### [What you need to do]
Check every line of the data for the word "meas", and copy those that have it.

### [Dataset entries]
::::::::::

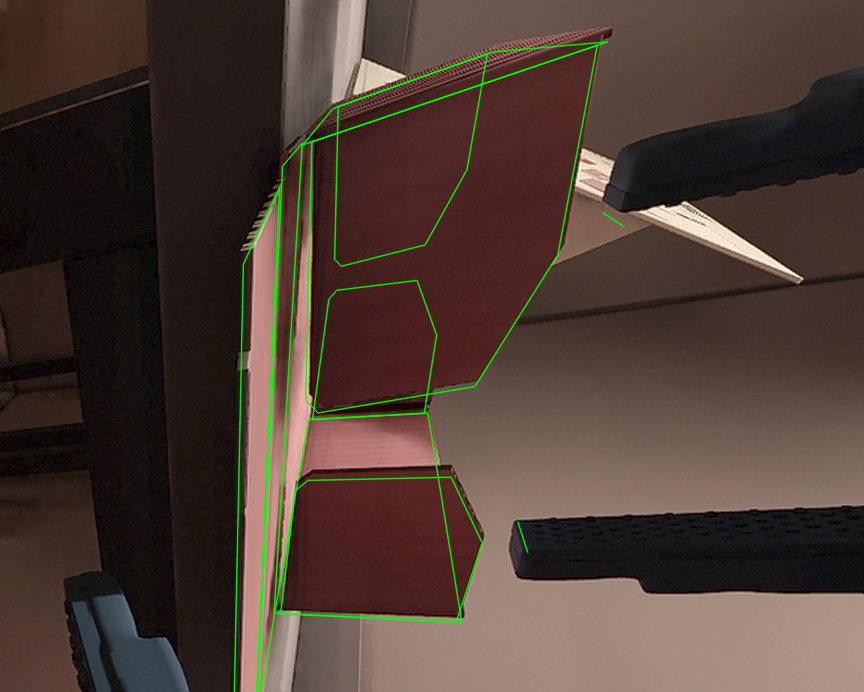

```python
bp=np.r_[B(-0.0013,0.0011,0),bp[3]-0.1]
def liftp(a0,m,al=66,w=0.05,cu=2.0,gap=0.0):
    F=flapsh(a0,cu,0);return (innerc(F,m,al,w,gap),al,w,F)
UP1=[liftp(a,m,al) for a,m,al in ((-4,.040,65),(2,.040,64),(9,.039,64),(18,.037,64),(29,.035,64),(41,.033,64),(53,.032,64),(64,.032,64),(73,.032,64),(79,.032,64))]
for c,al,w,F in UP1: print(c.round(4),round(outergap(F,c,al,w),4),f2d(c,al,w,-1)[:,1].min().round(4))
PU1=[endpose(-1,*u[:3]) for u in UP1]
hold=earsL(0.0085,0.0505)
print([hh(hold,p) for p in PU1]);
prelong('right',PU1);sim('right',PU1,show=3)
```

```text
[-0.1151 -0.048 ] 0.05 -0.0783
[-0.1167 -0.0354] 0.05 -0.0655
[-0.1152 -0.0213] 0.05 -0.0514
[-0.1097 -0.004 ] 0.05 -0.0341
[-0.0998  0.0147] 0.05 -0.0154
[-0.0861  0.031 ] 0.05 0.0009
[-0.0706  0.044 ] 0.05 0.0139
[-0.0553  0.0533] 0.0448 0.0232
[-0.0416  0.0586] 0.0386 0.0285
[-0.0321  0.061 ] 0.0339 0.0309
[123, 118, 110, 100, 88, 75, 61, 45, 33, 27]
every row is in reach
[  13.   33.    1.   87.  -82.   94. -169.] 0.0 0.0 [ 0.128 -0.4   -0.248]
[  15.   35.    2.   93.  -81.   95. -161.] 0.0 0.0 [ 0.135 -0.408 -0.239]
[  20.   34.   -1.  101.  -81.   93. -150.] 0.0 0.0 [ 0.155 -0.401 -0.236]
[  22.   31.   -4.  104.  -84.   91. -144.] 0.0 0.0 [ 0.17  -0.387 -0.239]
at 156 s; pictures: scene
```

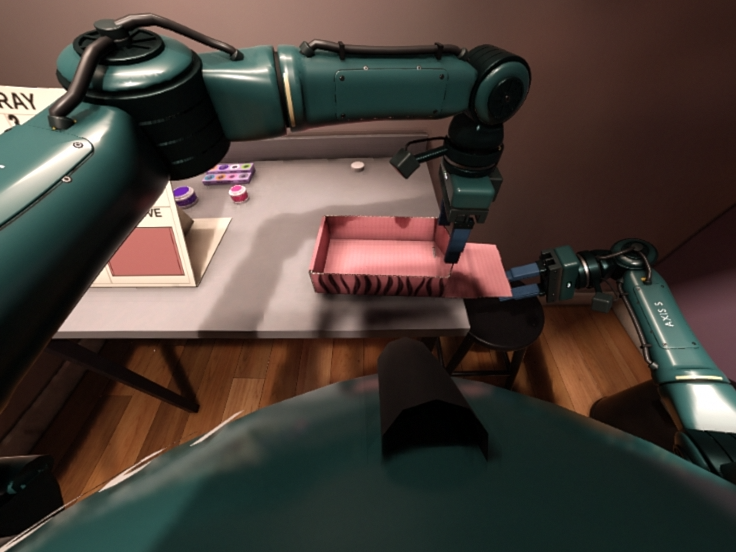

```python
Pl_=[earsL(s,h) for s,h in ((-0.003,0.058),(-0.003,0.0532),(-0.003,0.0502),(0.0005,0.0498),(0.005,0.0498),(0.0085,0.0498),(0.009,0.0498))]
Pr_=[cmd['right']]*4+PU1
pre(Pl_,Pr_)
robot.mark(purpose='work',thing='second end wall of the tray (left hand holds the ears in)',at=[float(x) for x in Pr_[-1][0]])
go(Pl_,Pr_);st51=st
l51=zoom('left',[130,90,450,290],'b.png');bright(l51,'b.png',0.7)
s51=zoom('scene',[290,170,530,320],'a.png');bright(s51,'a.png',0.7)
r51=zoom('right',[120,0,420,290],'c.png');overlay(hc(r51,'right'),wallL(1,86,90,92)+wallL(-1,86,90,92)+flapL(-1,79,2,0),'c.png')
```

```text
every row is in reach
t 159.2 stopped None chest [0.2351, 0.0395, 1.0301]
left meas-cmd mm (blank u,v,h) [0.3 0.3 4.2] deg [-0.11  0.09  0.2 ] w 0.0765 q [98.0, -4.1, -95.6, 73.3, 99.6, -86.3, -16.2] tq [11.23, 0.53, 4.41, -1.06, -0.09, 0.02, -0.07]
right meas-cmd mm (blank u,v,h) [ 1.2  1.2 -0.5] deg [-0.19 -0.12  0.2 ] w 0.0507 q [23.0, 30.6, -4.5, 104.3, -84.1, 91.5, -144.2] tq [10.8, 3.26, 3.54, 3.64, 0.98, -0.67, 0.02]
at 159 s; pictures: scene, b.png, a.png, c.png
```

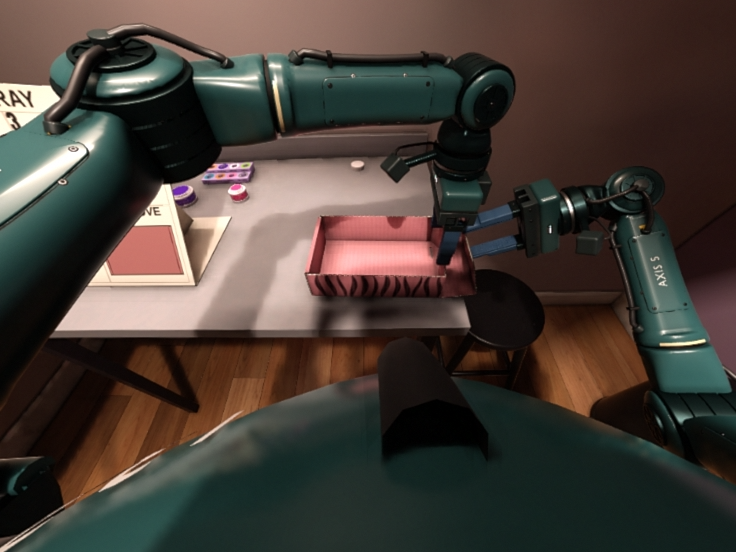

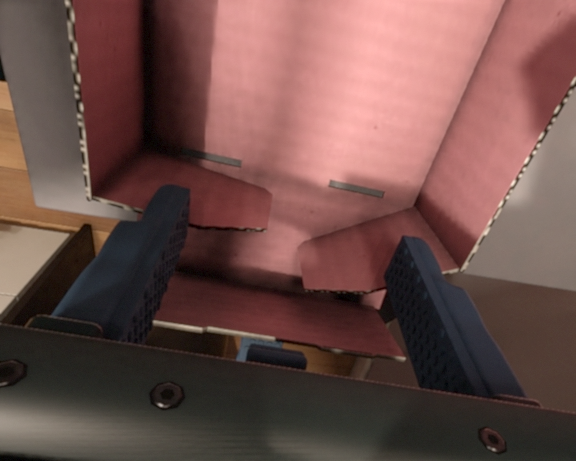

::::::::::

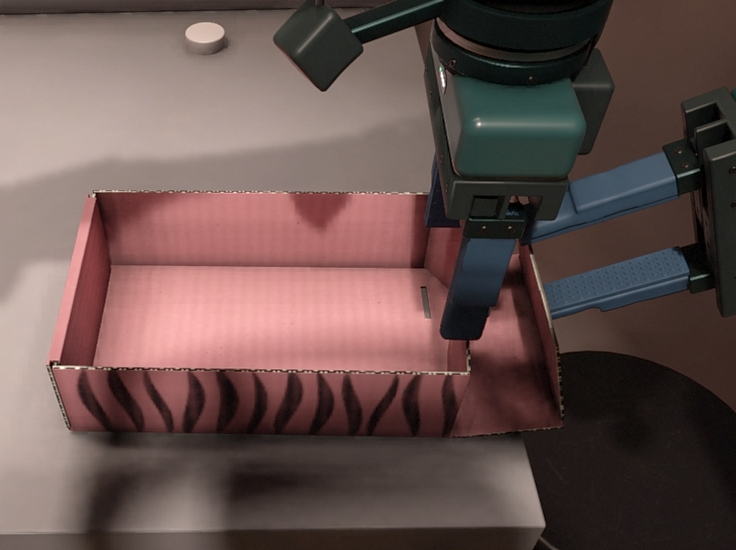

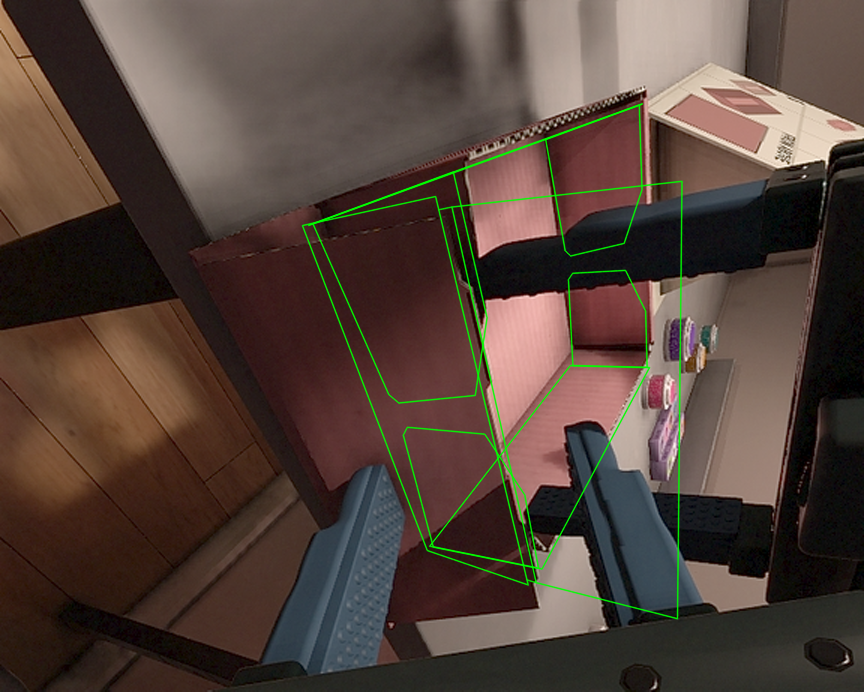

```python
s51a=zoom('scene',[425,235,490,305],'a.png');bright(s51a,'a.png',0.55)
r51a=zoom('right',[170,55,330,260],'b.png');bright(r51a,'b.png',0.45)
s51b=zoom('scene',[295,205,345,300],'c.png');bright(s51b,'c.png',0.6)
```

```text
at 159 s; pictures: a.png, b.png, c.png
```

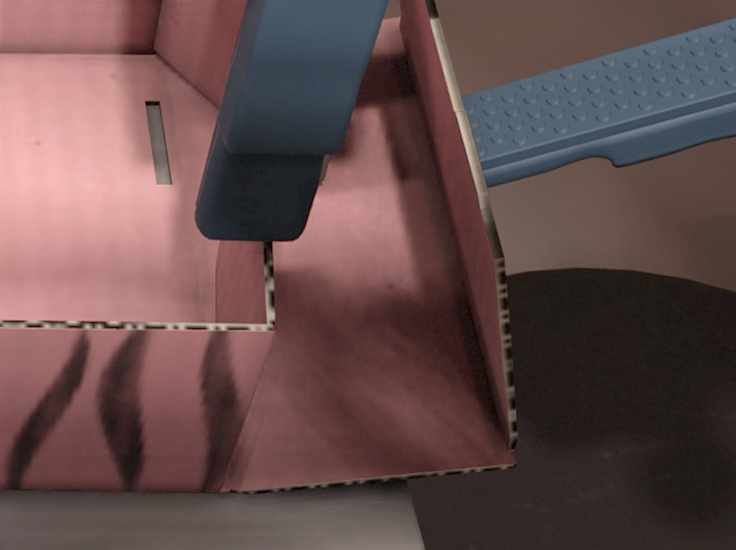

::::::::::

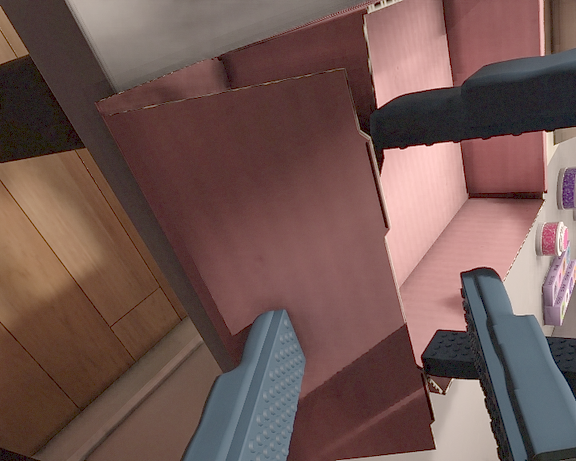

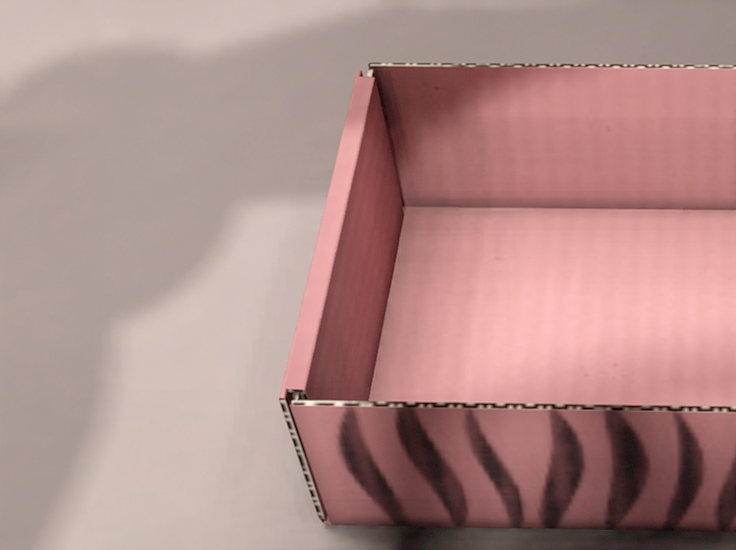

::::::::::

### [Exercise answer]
left meas-cmd mm (blank u,v,h) [0.3 0.3 4.2] deg [-0.11  0.09  0.2 ] w 0.0765 q [98.0, -4.1, -95.6, 73.3, 99.6, -86.3, -16.2] tq [11.23, 0.53, 4.41, -1.06, -0.09, 0.02, -0.07]
right meas-cmd mm (blank u,v,h) [ 1.2  1.2 -0.5] deg [-0.19 -0.12  0.2 ] w 0.0507 q [23.0, 30.6, -4.5, 104.3, -84.1, 91.5, -144.2] tq [10.8, 3.26, 3.54, 3.64, 0.98, -0.67, 0.02]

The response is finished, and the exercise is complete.